Carlos Saavedra dice que su mamá le prepara té de kión cada vez que se pone mal de la garganta y tallarines rojos cuando quiere consentirlo. Viajó al Perú el año pasado, después de 10 años de ausencia, y lo vio muy cambiado. Más que los malls que vio por todos lados, lo que le chocó fue la idea que los peruanos tienen de la vida en Estados Unidos.

“Mucha gente cree que la vida aquí es fácil”, dijo Saavedra. “Piensan que no importa no tener papeles si tienes dinero”.

Carlos Rojas no va al Perú desde hace 13 años, perofrecuenta los restaurantes peruanos de Patterson y cuando hay fiestas, su familia baila huaynos y arma “jaranas de rompe y raja”. Sabe de Miguel Grau, Andrés Avelino Cáceres y de la Guerra con Chile por su padre, y cada vez que escucha el himno, se emociona. “Se me pone la piel de gallina”, revela.

Apenas Lorella Praeli logró legalizar su estatus, a través de su matrimonio, viajó al Perú.

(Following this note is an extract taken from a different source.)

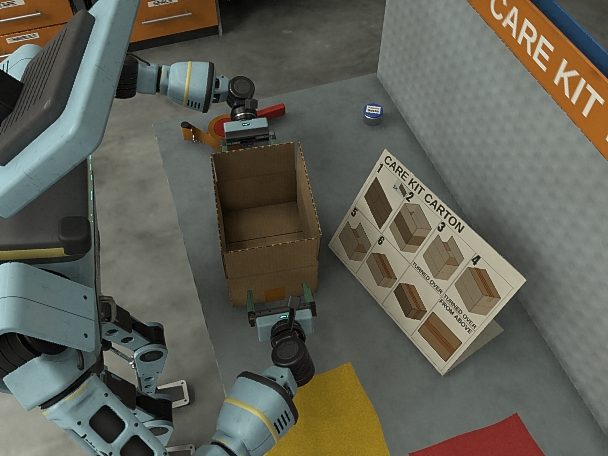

El año pasado estuvo en su Ica querida, donde recibió un reconocimiento especial de la Universidad San Luis Gonzaga por su papel en la lucha de los estudiantes indocumentados en Estados Unidos. Disfrutó mucho del viaje, pero lamentó que su madre y hermana no la acompañaran porque aún son indocumentadas.

Sofía Campos también es indocumentada. Por eso no ha vuelto al Perú desde hace 17 años. Le encanta el ají de gallina, los picarones, y el panetón; canta las canciones de Gianmarco que ve en Youtube y sueña con volver al Perú.

“Me pone muy triste y me da mucha rabia no poder volver”, dijo Campos. “Parte de mi pelea es porque me parece injusto que alguien me impida poder regresar al lugar donde nací”.